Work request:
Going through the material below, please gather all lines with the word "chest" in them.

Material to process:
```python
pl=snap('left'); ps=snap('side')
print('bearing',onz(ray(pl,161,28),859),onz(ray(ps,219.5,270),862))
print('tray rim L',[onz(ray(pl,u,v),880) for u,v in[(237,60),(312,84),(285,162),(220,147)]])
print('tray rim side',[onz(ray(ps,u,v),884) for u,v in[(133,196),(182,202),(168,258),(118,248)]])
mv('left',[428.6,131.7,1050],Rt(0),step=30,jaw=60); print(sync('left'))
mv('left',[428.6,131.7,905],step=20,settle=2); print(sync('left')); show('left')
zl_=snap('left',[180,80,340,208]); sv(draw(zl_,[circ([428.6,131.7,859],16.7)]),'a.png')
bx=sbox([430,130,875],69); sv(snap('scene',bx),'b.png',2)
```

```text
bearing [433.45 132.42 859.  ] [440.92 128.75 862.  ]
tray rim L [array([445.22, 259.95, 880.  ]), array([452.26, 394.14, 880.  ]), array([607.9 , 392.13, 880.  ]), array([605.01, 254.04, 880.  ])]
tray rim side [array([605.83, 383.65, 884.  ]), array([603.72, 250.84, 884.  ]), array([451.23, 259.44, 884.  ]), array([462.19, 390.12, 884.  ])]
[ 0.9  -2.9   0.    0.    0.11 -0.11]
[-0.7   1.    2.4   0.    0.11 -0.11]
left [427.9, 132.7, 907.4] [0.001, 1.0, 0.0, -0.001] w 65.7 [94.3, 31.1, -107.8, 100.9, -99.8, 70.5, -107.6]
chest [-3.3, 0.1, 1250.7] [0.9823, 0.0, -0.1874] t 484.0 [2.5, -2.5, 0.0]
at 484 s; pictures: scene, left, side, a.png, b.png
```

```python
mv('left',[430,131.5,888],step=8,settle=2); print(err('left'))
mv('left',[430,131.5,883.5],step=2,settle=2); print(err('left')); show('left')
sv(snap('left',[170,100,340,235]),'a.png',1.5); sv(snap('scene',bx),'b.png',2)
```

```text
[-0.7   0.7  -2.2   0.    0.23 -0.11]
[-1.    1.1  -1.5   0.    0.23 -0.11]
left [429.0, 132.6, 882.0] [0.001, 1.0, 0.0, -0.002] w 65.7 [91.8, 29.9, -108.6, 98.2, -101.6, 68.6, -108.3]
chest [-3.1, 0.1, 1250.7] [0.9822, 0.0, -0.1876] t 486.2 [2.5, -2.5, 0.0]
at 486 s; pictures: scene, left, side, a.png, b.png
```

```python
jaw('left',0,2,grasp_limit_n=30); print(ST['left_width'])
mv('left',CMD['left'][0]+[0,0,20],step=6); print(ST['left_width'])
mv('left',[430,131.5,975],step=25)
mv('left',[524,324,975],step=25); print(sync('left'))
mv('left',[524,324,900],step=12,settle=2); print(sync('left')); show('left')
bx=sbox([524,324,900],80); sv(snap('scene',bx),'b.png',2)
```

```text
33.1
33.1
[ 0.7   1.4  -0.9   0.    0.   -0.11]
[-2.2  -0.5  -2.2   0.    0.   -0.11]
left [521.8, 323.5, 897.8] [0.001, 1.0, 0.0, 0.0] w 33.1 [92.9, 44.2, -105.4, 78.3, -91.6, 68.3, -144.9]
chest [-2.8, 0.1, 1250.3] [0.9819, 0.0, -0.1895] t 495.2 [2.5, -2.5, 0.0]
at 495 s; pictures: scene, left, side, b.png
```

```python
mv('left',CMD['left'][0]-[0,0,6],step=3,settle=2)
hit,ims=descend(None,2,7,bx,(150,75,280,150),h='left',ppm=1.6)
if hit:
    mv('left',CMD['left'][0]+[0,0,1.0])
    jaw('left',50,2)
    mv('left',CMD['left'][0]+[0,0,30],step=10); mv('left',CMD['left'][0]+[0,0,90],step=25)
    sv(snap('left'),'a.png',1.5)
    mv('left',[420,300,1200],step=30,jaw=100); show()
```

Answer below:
chest [-3.3, 0.1, 1250.7] [0.9823, 0.0, -0.1874] t 484.0 [2.5, -2.5, 0.0]
chest [-3.1, 0.1, 1250.7] [0.9822, 0.0, -0.1876] t 486.2 [2.5, -2.5, 0.0]
chest [-2.8, 0.1, 1250.3] [0.9819, 0.0, -0.1895] t 495.2 [2.5, -2.5, 0.0]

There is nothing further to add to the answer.